First I saw that PayPal was using Node.js for production services. Then Airbnb. What the hell is going on?
Well, a pattern is emerging:
- A new product or service team starts operating in lean-startup-style.
- This means rapid-prototyping so you can have quick build/measure/learn cycles. There are a many choices for a rapid-prototyping stack, including: Ruby-on-Rails, Django, Node.js (and many more). [Notice that Java/Spring/JSP – the current Data Center stack champion – is not one of them.]
- After piloting and iterating on the product/service, it’s blessed (usable, feasible and valuable) and it’s time to scale! Now a decision is necessary: rebuild in the current de-facto enterprise stack (e.g. Java), or reuse/refactor the pilot code? Well you can certainly reuse CSS style definitions, and if you used client-side templating then maybe you can re-use that, and then the inevitable question keeps poking it’s head: “Why not just use the pilot code/stack as the basis for the product?”
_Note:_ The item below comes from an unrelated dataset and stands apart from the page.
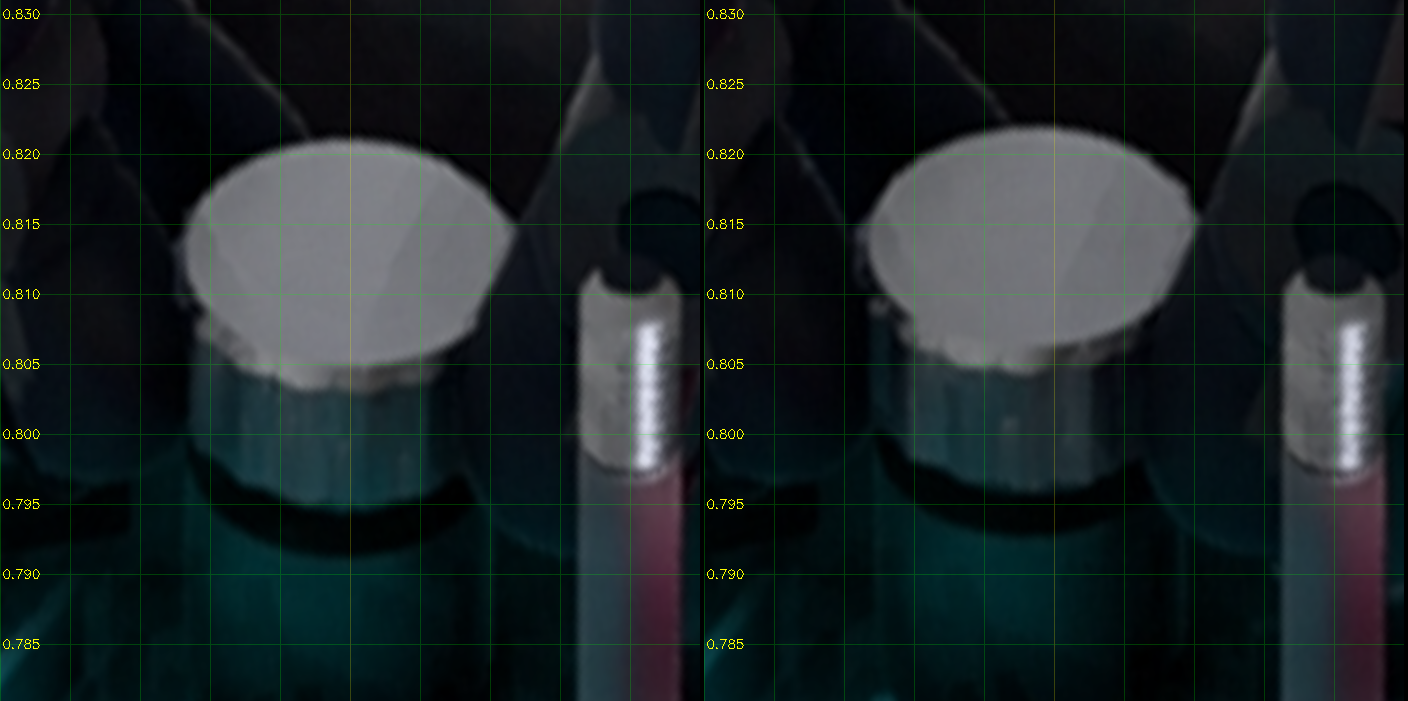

Now it’s very true that during build/measure/learn phase the prototyping engineer was optimizing for developer time. That means the goal of the code was to learn about the problem and solution – not to follow best engineering practices. As a consequence:
- Not all use-cases / features have been implemented
- Test coverage may be poor or non-existent
- The code and database queries have not been optimized, and have been written for speed of development, not speed of execution
- It has not been internationalized / localized / translated
- It doesn’t necessarily support all required browsers / devices
- There may be orphaned chunks of code
- etc
But what if you bake-in as many best-practices into your prototyping stack? Have a boilerplate rapid prototyping app with:
- centralized logging (e.g. sumologic)
- performance monitoring and analytics (e.g. statsd)
- a deployment framework that can deploy the rapid-prototyping stack with load-balancing, auto-scaling, zero-downtime-deployment, etc. (e.g. aws, cloudformation, etc)
- ready-to-go for internationalization
- cross-browser-libraries loaded (e.g. jquery, etc).
- build on a responsive-design framework (e.g. bootstrap3, etc)
There will still be orphaned chunks of code, un-optimized data access and manipulation patterns, strings to be translated, etc. This is all manageable. The biggest remaining hurdle to using the pilot-codebase as the foundation for the product is the technology choice, and the objections:
- “That RoR/Django/Node.js stack is unreliable”
- “It doesn’t scale”
- “Who’s going to maintain it?”
- “We can’t have 1,000,000 stacks in our services architecture”
Since there are examples of RoR/Django/Node.js stacks in production for large-scale products/services I think the first two objections are FUD. But the second two are more legitimate. And here’s what I’m seeing: companies are choosing and standardizing on a second-stack. They’re opening up the service-architecture and data center and letting that stack play with the other kids.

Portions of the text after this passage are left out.